Yağmur yağdığı zaman, yağar işte.
Bundan kaçış yok.
Son nefesini alacağım senin ve son pişmanlığın olacağım.
Bundan da kaçış yok.
♤
Kitaplar... Onlar insanlar gibi değildi Ashley'e göre; aldatmazlardı, kalbini kırmazlardı. İnsanlar gibi bırakıp gitmezlerdi, sen sayfalarını tuttuğun sürece yanındaydılar. Onlara güvenebilir, sırlarını paylaşabilirdin. Bunları arkandan bıçaklamak için kullanamazlardı, ihanet etmezlerdi sana. Sararlardı yüreğini samimi duygularıyla. Ve gerçek dünyanın kargaşasında sıkışıp kaldığında kaçacak bir yuva olurdu.
Kütüphane ise tüm bu güzelliği barındıran cennet...
Ashley sık sık okulunun karşısındaki bu cennetine gelir kitapların arasında kaybolurdu. Yeni kitaplar keşfetmek, farklı ruhların dokunduğu eserleri anlamak hayatındaki en büyük zevkti.
Bu cumartesi sabahı yine o kütüphaneydi Ashley. Gün boyu kütüphanenin büyüsüne kapılmayı planlıyordu. Raflar arasında dolaştı, bir bir inceledi kitapları.
Dip bir köşede etrafı bantla sıkıca sarılmış bir kara kitap Ashley'in tüm dikkatini üzerine çekmeyi başarmıştı. Elini yavaşça ona uzattı ve aldı. Üzerini gözleriyle hızlıca taradı; ne bir yazı vardı, ne bir resim.
Bu garip durum, onun ilgisini derinden cezbetmişti. Üzerindeki bantları sökmek, içindeki yazanlara bakmak için tereddütleri vardı fakat kitaplardan zarar gelmeyeceğini düşünüyordu.
Etrafı kolaçan edip onu izleyen birilerinin olmadığından emin olduktan sonra bantları hızlıca söktü. Ardından kitabın içini yavaşça aralayarak içeri göz attı.
Kitabın sayfaları, dış kapağıyla uyumlu bir şekilde, derin gece siyahıydı ve karanlık yıldızsız bir gece gibi bomboştu.
Parmakları sayfaları çabucak tararken, hafifçe mırıldandı: "Bu muydu yani? Tüm bu özenle bantladıkları şey, içi boş bir kitap mıydı?"

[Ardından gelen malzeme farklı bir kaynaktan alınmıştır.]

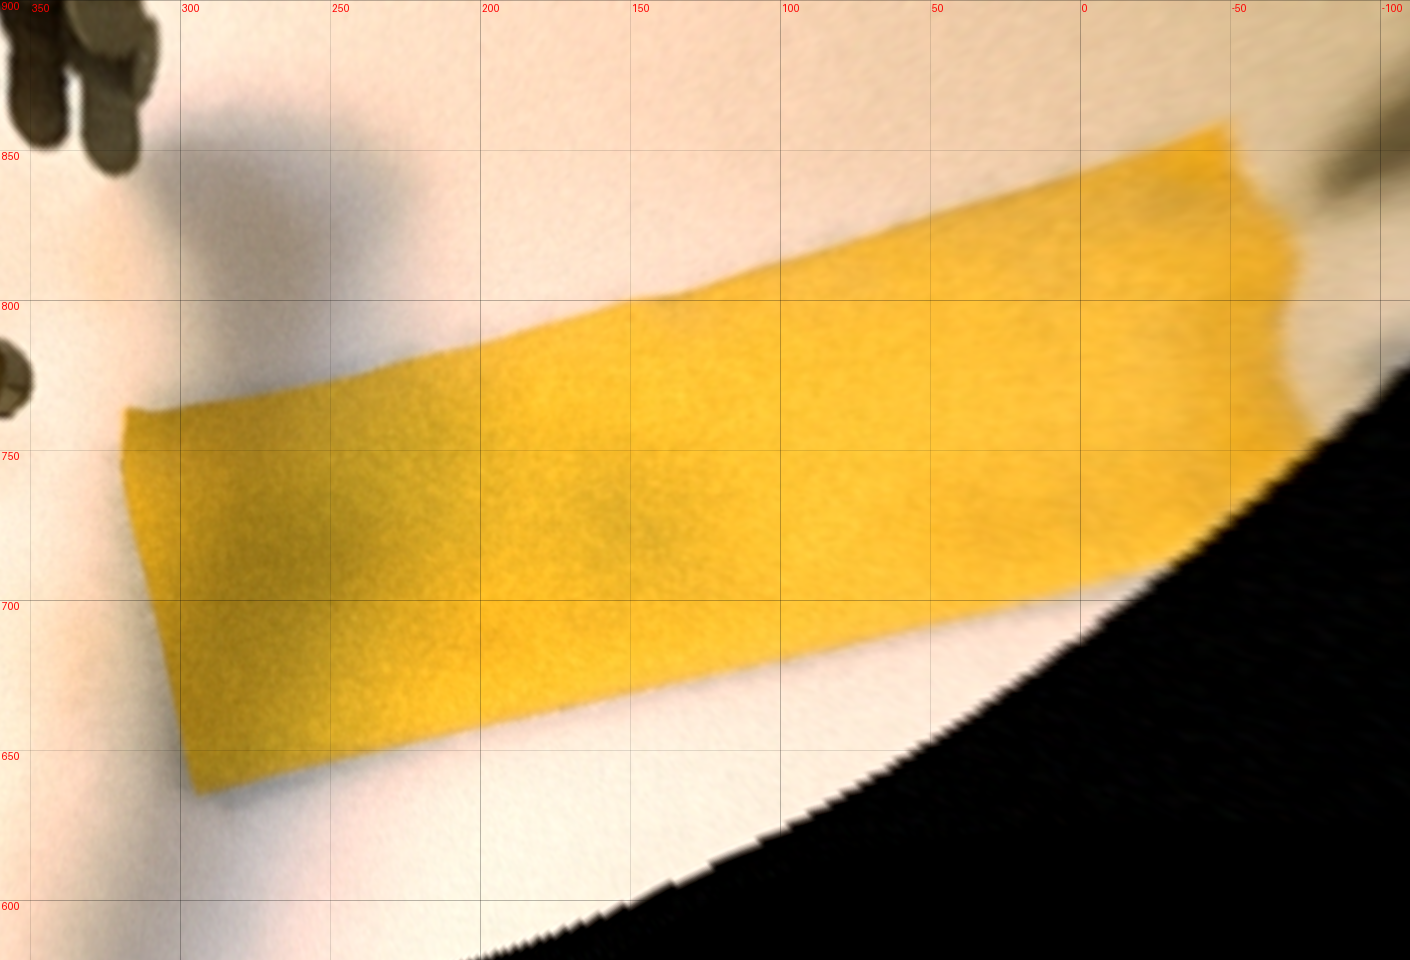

Tam umutsuzluğa kapılıp kitabı kapatmayı düşünürken, gözlerini şaşkınlıkla aniden beliren kırmızı harflerle dolu satırlara çevrildi.
"Dilimiz oldu bu satırlar, ey insan! Oku, anla bizi.
Kişiler farklıydı fakat hepsi insandı, yıllardır aynıydılar.
Hepsi meraklarına yenik düştüler.
Bu merak bazen canlarına mâl oldu ve olmaya devam edecek.
Senin gibi...
Siz aciz insanların ölümü merakınıza karşı dik duramayışınızdan.
Herkese, her şeye başkaldırırken kendi nefsinizin önüne geçemiyorsunuz, nefsinizin kurbanı oluyorsunuz.
Biz size yalnızca bir yem atıyoruz, siz koşuyorsunuz."
Ashley kitabı hızla yere atmak istedi. Ancak ne yaparsa yapsın, sanki kitap avuçlarının içine mıknatıs gibi yapışmıştı; onu bırakmasına izin vermiyordu. Boğazından bir çığlık yükseldi, ama sesi boşlukta kayboldu. Küçük kalbi hızla çarpıyordu, endişe dolu atışlarıyla göğsünü zorluyordu.
O sadece bir kitaptı.
Tüm bunları nasıl yapabiliyordu?
Tekrar gözleri kitaba kaydı.
ŞİMDİ OKUDUĞUN
Eksi Sonsuz ♤ Tamamlandı
HorrorSenin için korku nedir? Başarısızlık? Acı? Sevilmemek? Karanlıkta gizlenen mâhluklar? Acımasız insanlarla baş başa kalmak? Yükseklik? Kapalı alanda sıkışmak? Ölüm? .. Peki ya bu korkularla yüzleşebilecek kadar ne cesursun? Seni eksi sonsuza...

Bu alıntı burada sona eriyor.